5:20 AM
@JohnRennie sir please tell me the source from where i can learn Boltzmann distribution law
As when i searched myself it says statistical mechanics
Needed

@PrateekMourya are you preparing for jee?
If so any jee book is suffice .

5:39 AM
@PrateekMourya hi :-)

6:07 AM
Hello sir
@Dirichlet some extra stufy

What do you want to ask about, specific heats, Boltzmann distribution or conical pendulums? Or all three :-)

2 hours later…
7:49 AM
@JohnRennie sir please can you draw a diagram of that path
All!
But specific heat first

@PrateekMourya with a regular pendulum the motion is along only one axis, and the restoring force is proportional to the displacement. OK so far?
Like this. Yes?
But we can also make the pendulum move like this:
So now the bob doesn't just move along a line. Instead it moves in a loop in the xy plane.
@PrateekMourya what's the problem with the specific heat. What are you not sure about?

8:16 AM
Sorry for late joining
Ok
I was asking if there was much better method to describe heat transwrs and temperature chamge
It is $m(integral)sdt$

@PrateekMourya so to describe the motion in the xy plane we need to know the forces Fx and Fy. Yes?

Thus just integrating heat change vs temperature change curve and integrating

Well yes, though the specific heat is usually constant to a good approximation so we don't need the integral.
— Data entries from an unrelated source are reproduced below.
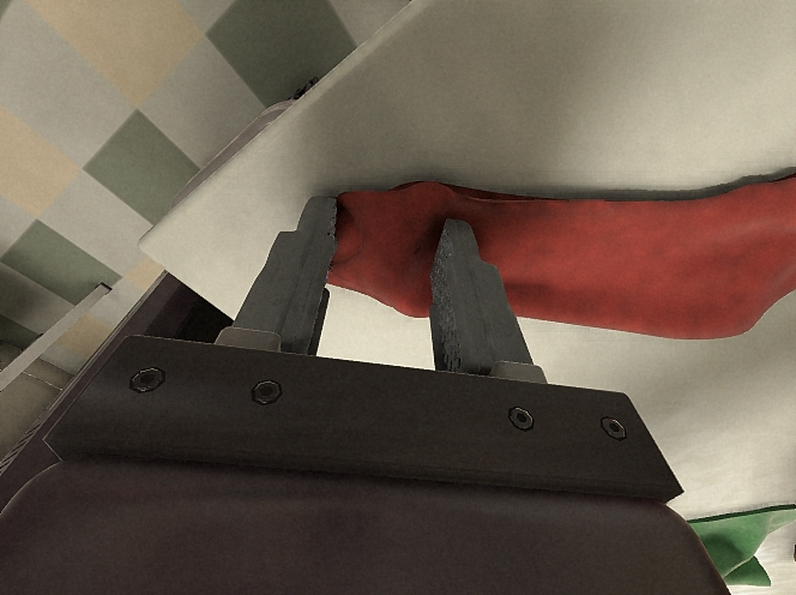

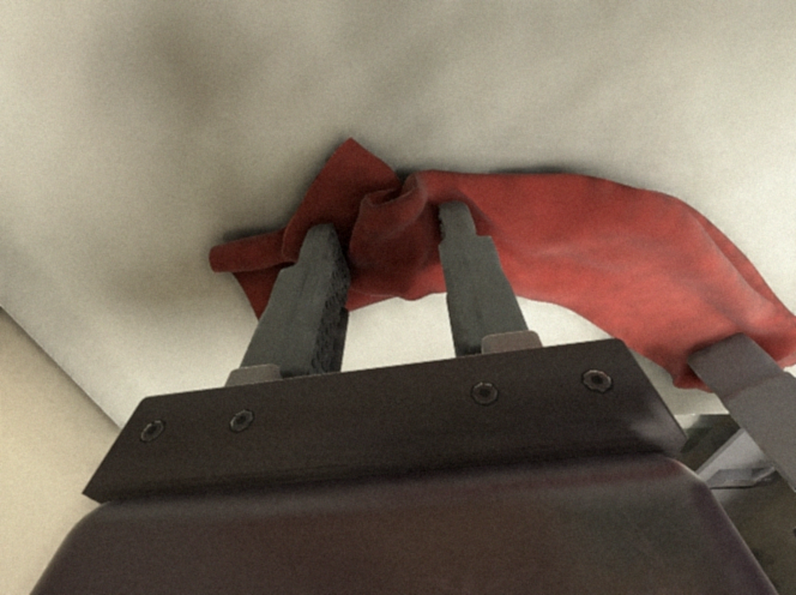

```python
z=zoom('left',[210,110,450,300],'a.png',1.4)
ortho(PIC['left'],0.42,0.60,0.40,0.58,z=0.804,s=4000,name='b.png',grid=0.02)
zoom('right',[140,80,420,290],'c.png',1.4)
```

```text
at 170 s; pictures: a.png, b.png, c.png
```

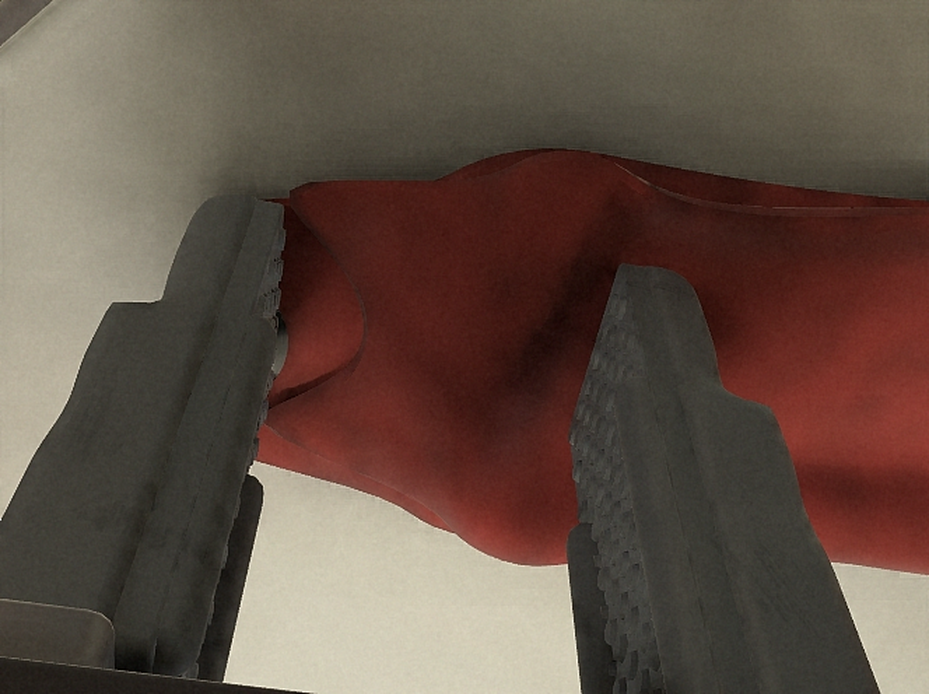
I view this as the slope of temperature vs heat energy

But you're quite correct that where the specific heat is a function of temperature we need to use integration.

8:21 AM
Yes

The integral sign is \int in MathJax. So you can write $m\int s(T) dT$
Let's move this to the problem solving room ...

Ok now i know
Is mathjax a lengthy language to lwarn?

12 messages moved from The h Bar
@PrateekMourya it's easy to learn the basics and for most purposes that's all you need. MathJax is an absolutely enormous language with thousands of symbols, but you only need about a dozen of them for most equations.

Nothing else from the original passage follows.